When you request a quote, insurers will ask for several pieces of information. Having these ready speeds up the process:

  • Federal Employer Identification Number (FEIN)
  • Business entity type (LLC, corporation, sole proprietorship, etc.)
  • Industry description and class codes (the insurer can help identify the right codes if you’re unsure)
  • Annual payroll broken down by job role
  • Number of employees
  • Claims history for the past three to five years
  • Business start date and any prior coverage details

If you’re a brand-new business with no prior claims, the application is simpler. You’ll still need accurate payroll projections, because the insurer will audit your actual numbers at the end of the policy period and adjust your premium accordingly.

Steps to Get Your Policy

Once you’ve gathered your information, the process is fairly straightforward:

  • Get multiple quotes. Request quotes from at least two or three carriers, or work with an independent agent who can do this for you. Compare not just premium prices but also the insurer’s claims handling reputation and any available discounts for safety programs.
  • Review the policy details. Confirm the class codes are correct, check whether the policy covers all the states where your employees work, and understand the audit process at the end of the term.
  • Pay the deposit and bind coverage. Traditional policies often require a down payment of around 25% of the estimated annual premium, with the remainder paid in monthly installments. Once you pay and the insurer binds the policy, coverage is active.
  • Post required notices. Most states require you to display a workers’ comp notice in a visible area of your workplace. Your insurer will typically provide the poster or direct you to where you can download one.
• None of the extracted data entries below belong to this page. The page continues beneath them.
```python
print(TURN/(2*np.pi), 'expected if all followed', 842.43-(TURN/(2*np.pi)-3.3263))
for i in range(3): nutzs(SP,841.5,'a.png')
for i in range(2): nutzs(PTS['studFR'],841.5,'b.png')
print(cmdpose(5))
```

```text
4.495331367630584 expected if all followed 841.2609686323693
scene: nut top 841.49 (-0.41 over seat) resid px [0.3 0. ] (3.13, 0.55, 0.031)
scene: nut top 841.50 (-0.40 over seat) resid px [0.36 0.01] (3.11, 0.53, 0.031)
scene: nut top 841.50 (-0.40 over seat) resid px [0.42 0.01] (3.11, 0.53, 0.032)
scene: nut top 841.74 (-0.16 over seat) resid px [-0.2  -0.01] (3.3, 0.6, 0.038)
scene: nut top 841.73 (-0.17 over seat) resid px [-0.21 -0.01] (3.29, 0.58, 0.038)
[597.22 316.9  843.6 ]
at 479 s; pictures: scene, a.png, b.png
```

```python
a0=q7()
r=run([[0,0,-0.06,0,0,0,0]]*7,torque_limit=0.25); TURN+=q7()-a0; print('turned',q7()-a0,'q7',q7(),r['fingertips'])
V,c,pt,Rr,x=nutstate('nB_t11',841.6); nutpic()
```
Consider Pay-As-You-Go Billing

Traditional workers’ comp bills you based on estimated payroll, which can create cash flow headaches. If your headcount fluctuates seasonally or you’re a new business unsure of your hiring pace, a pay-as-you-go plan may be a better fit.

With pay-as-you-go, your premium is calculated each pay period based on actual payroll rather than annual projections. The workers’ comp charge is bundled into your regular payroll run, so you pay one combined bill to your payroll provider. This means your premiums automatically adjust when you add or lose employees. The year-end audit is also less likely to produce a surprise bill, since you’ve been paying on real numbers all along.

The tradeoff: pay-as-you-go still requires some upfront payment, just less than a traditional plan’s 25% deposit. Not every insurer or payroll service offers this option, so you’ll need to confirm availability with both your carrier and payroll provider before committing.

What Happens After You’re Covered

Your responsibilities don’t end once the policy is in place. At the end of each policy period (usually 12 months), the insurer conducts a premium audit. They’ll compare the payroll figures you estimated at the start of the term against your actual payroll records. If your real payroll was higher than projected, you’ll owe additional premium. If it was lower, you’ll get a credit.

Keeping clean payroll records organized by job classification throughout the year makes audits painless. It also helps to notify your insurer whenever you add new types of work or hire employees in roles that fall under different class codes, since misclassified employees can trigger penalties or coverage gaps.

If an employee is injured, report the claim to your insurer as quickly as possible. Most states set strict deadlines for employers to file injury reports, and delays can result in fines. Your insurer handles the claims process from there, covering the employee’s medical expenses and a portion of lost wages as defined by your state’s benefit schedule.